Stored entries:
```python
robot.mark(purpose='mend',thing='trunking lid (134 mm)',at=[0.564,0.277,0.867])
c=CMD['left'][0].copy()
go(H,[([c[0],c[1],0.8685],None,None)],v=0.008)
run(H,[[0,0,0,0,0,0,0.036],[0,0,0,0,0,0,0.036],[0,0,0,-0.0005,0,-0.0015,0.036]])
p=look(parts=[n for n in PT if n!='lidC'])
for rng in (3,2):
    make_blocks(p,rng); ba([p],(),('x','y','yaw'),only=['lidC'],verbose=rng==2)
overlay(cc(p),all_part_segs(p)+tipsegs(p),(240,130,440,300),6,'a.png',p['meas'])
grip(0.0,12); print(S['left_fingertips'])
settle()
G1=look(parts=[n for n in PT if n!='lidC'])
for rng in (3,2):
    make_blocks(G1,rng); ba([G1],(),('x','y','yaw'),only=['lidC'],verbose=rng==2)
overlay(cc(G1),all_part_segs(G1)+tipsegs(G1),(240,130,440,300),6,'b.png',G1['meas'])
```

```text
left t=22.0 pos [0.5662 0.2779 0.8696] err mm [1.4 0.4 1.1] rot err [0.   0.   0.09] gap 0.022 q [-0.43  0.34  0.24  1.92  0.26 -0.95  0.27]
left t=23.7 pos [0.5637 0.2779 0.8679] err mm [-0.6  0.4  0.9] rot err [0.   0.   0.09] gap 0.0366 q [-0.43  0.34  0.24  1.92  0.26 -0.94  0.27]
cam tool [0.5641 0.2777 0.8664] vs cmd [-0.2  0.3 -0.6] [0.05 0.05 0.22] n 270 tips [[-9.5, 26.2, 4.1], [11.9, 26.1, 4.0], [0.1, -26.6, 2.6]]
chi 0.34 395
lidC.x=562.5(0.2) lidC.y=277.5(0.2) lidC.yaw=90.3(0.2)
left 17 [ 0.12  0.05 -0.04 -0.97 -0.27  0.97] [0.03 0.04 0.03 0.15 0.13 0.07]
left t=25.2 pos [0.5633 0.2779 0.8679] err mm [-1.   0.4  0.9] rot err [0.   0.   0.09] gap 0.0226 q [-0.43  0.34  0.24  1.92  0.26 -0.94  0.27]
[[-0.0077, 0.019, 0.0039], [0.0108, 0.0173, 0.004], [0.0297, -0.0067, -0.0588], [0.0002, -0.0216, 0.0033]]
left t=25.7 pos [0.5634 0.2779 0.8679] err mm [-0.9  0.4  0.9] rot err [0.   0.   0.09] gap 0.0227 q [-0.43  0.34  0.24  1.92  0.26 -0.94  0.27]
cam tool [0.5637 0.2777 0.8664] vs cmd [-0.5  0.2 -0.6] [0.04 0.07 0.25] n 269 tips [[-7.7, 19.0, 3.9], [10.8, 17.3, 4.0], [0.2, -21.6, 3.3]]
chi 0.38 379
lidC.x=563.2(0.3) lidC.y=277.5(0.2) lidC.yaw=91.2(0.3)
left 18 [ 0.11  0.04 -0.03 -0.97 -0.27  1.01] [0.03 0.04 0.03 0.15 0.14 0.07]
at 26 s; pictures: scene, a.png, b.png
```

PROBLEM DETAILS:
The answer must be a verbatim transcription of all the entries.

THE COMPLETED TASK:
```python
robot.mark(purpose='mend',thing='trunking lid (134 mm)',at=[0.564,0.277,0.867])
c=CMD['left'][0].copy()
go(H,[([c[0],c[1],0.8685],None,None)],v=0.008)
run(H,[[0,0,0,0,0,0,0.036],[0,0,0,0,0,0,0.036],[0,0,0,-0.0005,0,-0.0015,0.036]])
p=look(parts=[n for n in PT if n!='lidC'])
for rng in (3,2):
    make_blocks(p,rng); ba([p],(),('x','y','yaw'),only=['lidC'],verbose=rng==2)
overlay(cc(p),all_part_segs(p)+tipsegs(p),(240,130,440,300),6,'a.png',p['meas'])
grip(0.0,12); print(S['left_fingertips'])
settle()
G1=look(parts=[n for n in PT if n!='lidC'])
for rng in (3,2):
    make_blocks(G1,rng); ba([G1],(),('x','y','yaw'),only=['lidC'],verbose=rng==2)
overlay(cc(G1),all_part_segs(G1)+tipsegs(G1),(240,130,440,300),6,'b.png',G1['meas'])
```

```text
left t=22.0 pos [0.5662 0.2779 0.8696] err mm [1.4 0.4 1.1] rot err [0.   0.   0.09] gap 0.022 q [-0.43  0.34  0.24  1.92  0.26 -0.95  0.27]
left t=23.7 pos [0.5637 0.2779 0.8679] err mm [-0.6  0.4  0.9] rot err [0.   0.   0.09] gap 0.0366 q [-0.43  0.34  0.24  1.92  0.26 -0.94  0.27]
cam tool [0.5641 0.2777 0.8664] vs cmd [-0.2  0.3 -0.6] [0.05 0.05 0.22] n 270 tips [[-9.5, 26.2, 4.1], [11.9, 26.1, 4.0], [0.1, -26.6, 2.6]]
chi 0.34 395
lidC.x=562.5(0.2) lidC.y=277.5(0.2) lidC.yaw=90.3(0.2)
left 17 [ 0.12  0.05 -0.04 -0.97 -0.27  0.97] [0.03 0.04 0.03 0.15 0.13 0.07]
left t=25.2 pos [0.5633 0.2779 0.8679] err mm [-1.   0.4  0.9] rot err [0.   0.   0.09] gap 0.0226 q [-0.43  0.34  0.24  1.92  0.26 -0.94  0.27]
[[-0.0077, 0.019, 0.0039], [0.0108, 0.0173, 0.004], [0.0297, -0.0067, -0.0588], [0.0002, -0.0216, 0.0033]]
left t=25.7 pos [0.5634 0.2779 0.8679] err mm [-0.9  0.4  0.9] rot err [0.   0.   0.09] gap 0.0227 q [-0.43  0.34  0.24  1.92  0.26 -0.94  0.27]
cam tool [0.5637 0.2777 0.8664] vs cmd [-0.5  0.2 -0.6] [0.04 0.07 0.25] n 269 tips [[-7.7, 19.0, 3.9], [10.8, 17.3, 4.0], [0.2, -21.6, 3.3]]
chi 0.38 379
lidC.x=563.2(0.3) lidC.y=277.5(0.2) lidC.yaw=91.2(0.3)
left 18 [ 0.11  0.04 -0.03 -0.97 -0.27  1.01] [0.03 0.04 0.03 0.15 0.14 0.07]
at 26 s; pictures: scene, a.png, b.png
```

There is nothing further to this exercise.